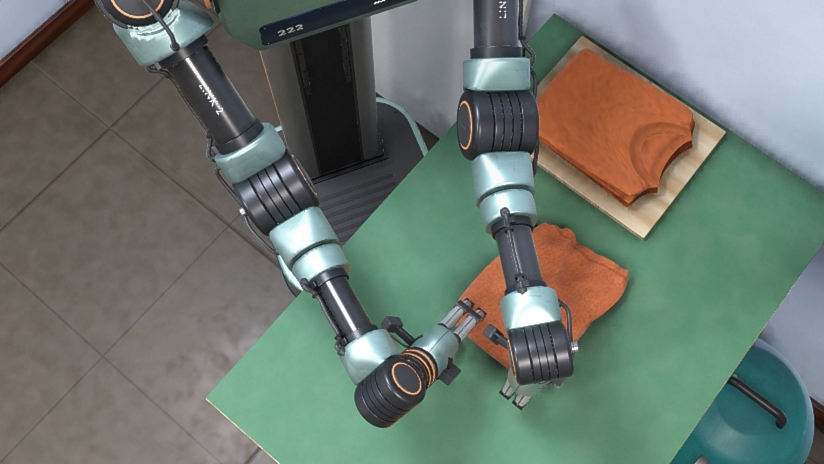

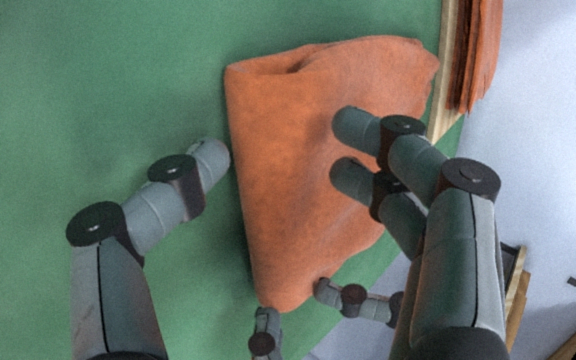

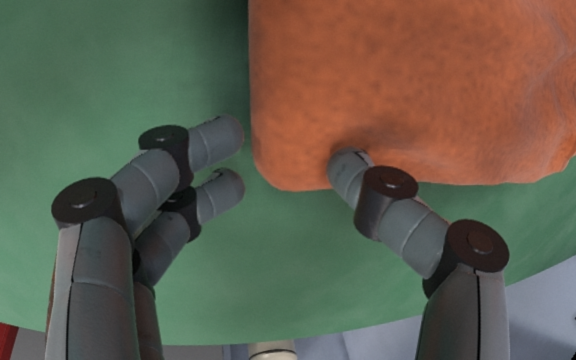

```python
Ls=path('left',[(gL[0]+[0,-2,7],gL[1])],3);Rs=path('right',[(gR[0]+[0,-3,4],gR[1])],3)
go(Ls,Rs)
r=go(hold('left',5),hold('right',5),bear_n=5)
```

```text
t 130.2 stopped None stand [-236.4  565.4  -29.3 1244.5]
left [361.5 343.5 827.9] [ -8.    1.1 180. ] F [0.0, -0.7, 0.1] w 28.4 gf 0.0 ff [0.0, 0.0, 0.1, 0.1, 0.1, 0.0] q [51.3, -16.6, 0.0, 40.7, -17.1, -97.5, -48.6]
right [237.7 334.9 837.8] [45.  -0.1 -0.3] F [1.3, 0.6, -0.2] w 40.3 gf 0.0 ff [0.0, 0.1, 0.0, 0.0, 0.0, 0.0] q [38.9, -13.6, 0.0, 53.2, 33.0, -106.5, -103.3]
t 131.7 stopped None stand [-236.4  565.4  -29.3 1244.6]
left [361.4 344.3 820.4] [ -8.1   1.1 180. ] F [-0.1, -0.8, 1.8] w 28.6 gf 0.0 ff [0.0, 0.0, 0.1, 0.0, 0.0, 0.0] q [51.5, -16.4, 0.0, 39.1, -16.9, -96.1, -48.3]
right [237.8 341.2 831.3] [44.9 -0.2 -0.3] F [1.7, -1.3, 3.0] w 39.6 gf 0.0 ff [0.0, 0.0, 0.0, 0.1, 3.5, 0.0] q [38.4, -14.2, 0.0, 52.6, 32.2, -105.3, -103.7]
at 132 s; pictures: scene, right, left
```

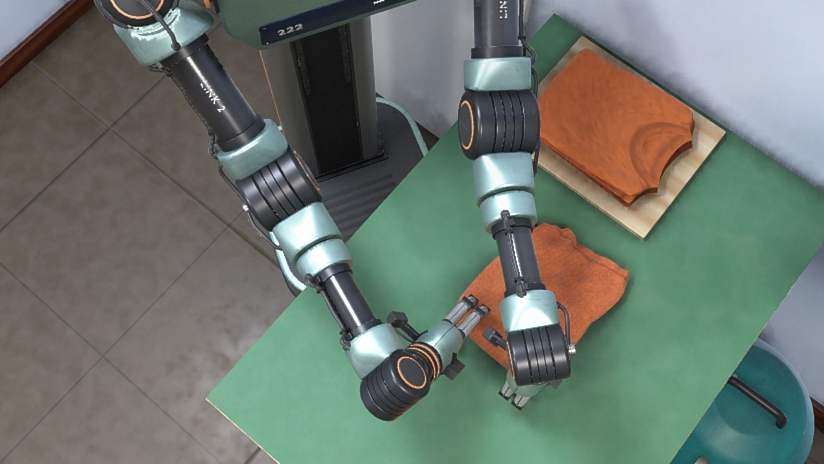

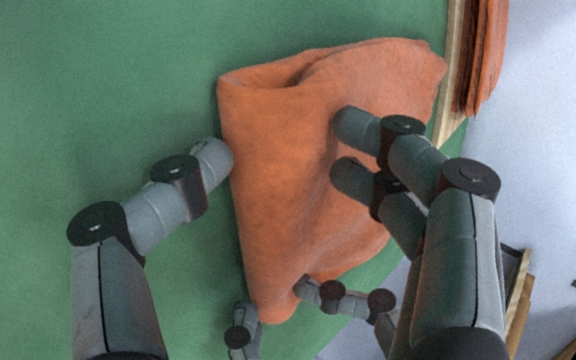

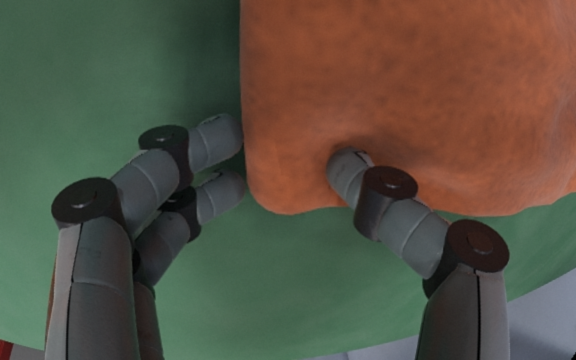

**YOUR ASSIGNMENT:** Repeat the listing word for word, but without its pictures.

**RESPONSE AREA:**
```python
Ls=path('left',[(gL[0]+[0,-2,7],gL[1])],3);Rs=path('right',[(gR[0]+[0,-3,4],gR[1])],3)
go(Ls,Rs)
r=go(hold('left',5),hold('right',5),bear_n=5)
```

```text
t 130.2 stopped None stand [-236.4  565.4  -29.3 1244.5]
left [361.5 343.5 827.9] [ -8.    1.1 180. ] F [0.0, -0.7, 0.1] w 28.4 gf 0.0 ff [0.0, 0.0, 0.1, 0.1, 0.1, 0.0] q [51.3, -16.6, 0.0, 40.7, -17.1, -97.5, -48.6]
right [237.7 334.9 837.8] [45.  -0.1 -0.3] F [1.3, 0.6, -0.2] w 40.3 gf 0.0 ff [0.0, 0.1, 0.0, 0.0, 0.0, 0.0] q [38.9, -13.6, 0.0, 53.2, 33.0, -106.5, -103.3]
t 131.7 stopped None stand [-236.4  565.4  -29.3 1244.6]
left [361.4 344.3 820.4] [ -8.1   1.1 180. ] F [-0.1, -0.8, 1.8] w 28.6 gf 0.0 ff [0.0, 0.0, 0.1, 0.0, 0.0, 0.0] q [51.5, -16.4, 0.0, 39.1, -16.9, -96.1, -48.3]
right [237.8 341.2 831.3] [44.9 -0.2 -0.3] F [1.7, -1.3, 3.0] w 39.6 gf 0.0 ff [0.0, 0.0, 0.0, 0.1, 3.5, 0.0] q [38.4, -14.2, 0.0, 52.6, 32.2, -105.3, -103.7]
at 132 s; pictures: scene, right, left
```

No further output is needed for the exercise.